循环荷载振幅和计数对木制家具榫卯接头疲劳损伤进展的影响，使用孔隙率、配合度、摩擦系数和直接撤回荷载阻力进行量化

木制家具结构中榫卯（M-T）接头的失效主要归因于长期循环荷载。因此，了解循环载荷如何改变M-T接头部件的物理力学性能并导致疲劳损伤是至关重要的。本研究考察了四种循环载荷幅值（CLA: 150、200、250、300 N）和四种循环载荷计数比（CLCR: 0、25%、50%、75%）对非胶合山毛榉M-T接头疲劳损伤进展（FDP）的影响。通过量化M-T孔隙度、配合度、摩擦系数和节点直接退出荷载阻力（DWLR）的变化来进行评估。实验分析表明，疲劳Ts端段（5 mm，占T长20%）和中间段（8 mm，占T长30%）的孔隙率随CLCR和CLA的变化呈线性下降。端段孔隙度低于中段，随着CLCR从0增加到75%，端段孔隙度降低的速率更高。M-T接头的损伤系数随CLCR和CLA的增大而增大。在所有测试的CLA水平（150,200,250,300 N）中，疲劳t的末端部分始终表现出比中间部分更高的损伤因子。疲劳M-T接头的摩擦系数与CLCR呈幂函数关系。当CLCR从25%增加到75%时，M-T拟合度显著下降，当CLA从150 n增加到300 n时，M-T拟合度进一步下降，且与CLCR呈幂函数关系。在每个CLA水平下，疲劳M-T接头的DWLR随CLCR线性降低，且随着CLA从150 n增加到300 n，这些线性关系的斜率增加，并且可以使用导出的回归模型来估计DWLR，该模型结合了M-T材料的摩擦系数、M-T拟合、CLA水平和初始DWLR。
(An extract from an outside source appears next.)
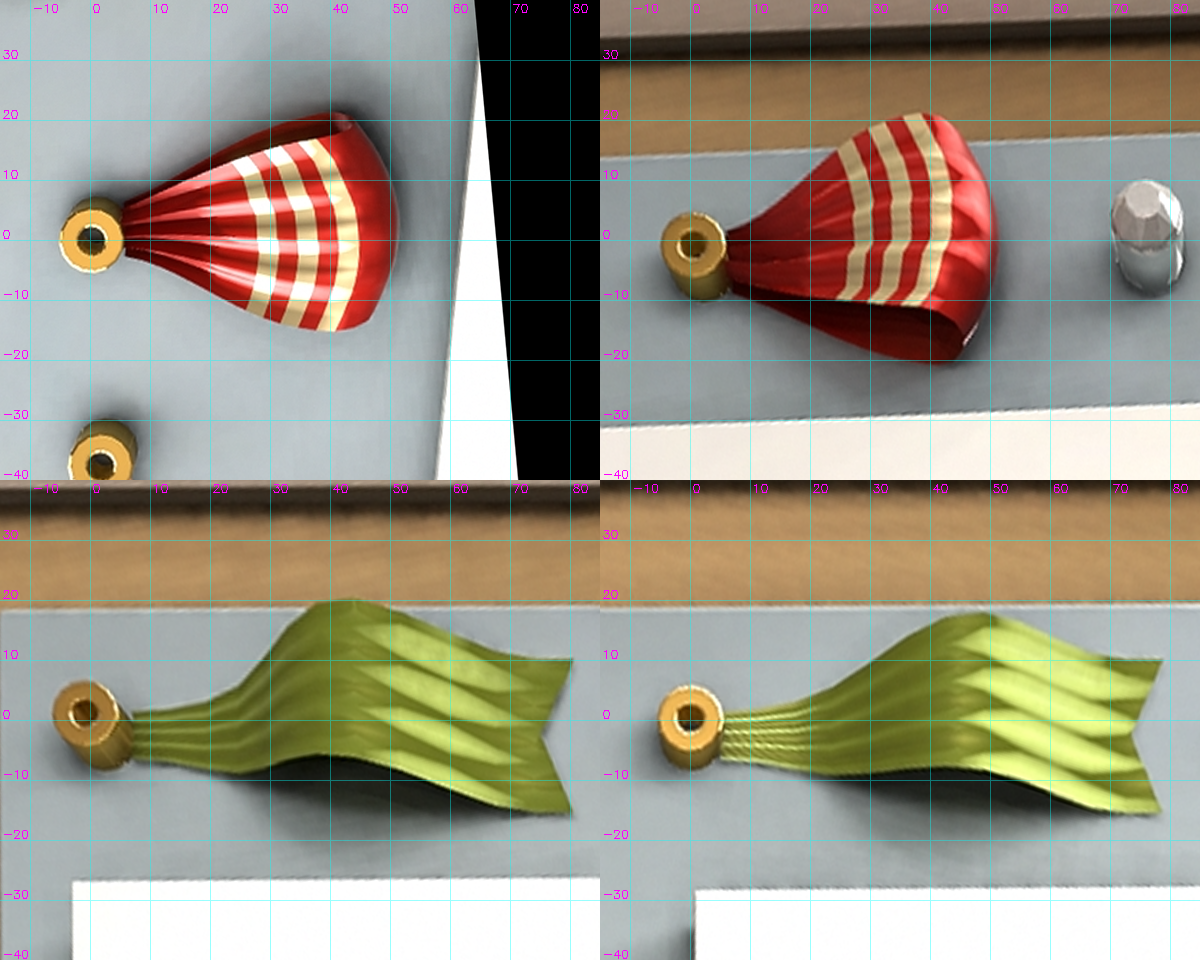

本文章由计算机程序翻译，如有差异，请以英文原文为准。

求助全文

约1分钟内获得全文求助全文

来源期刊

Wood Science and Technology 工程技术-材料科学：纸与木材

CiteScore

5.90

自引率

5.90%

发文量

审稿时长

3 months

期刊介绍： Wood Science and Technology publishes original scientific research results and review papers covering the entire field of wood material science, wood components and wood based products. Subjects are wood biology and wood quality, wood physics and physical technologies, wood chemistry and chemical technologies. Latest advances in areas such as cell wall and wood formation; structural and chemical composition of wood and wood composites and their property relations; physical, mechanical and chemical characterization and relevant methodological developments, and microbiological degradation of wood and wood based products are reported. Topics related to wood technology include machining, gluing, and finishing, composite technology, wood modification, wood mechanics, creep and rheology, and the conversion of wood into pulp and biorefinery products.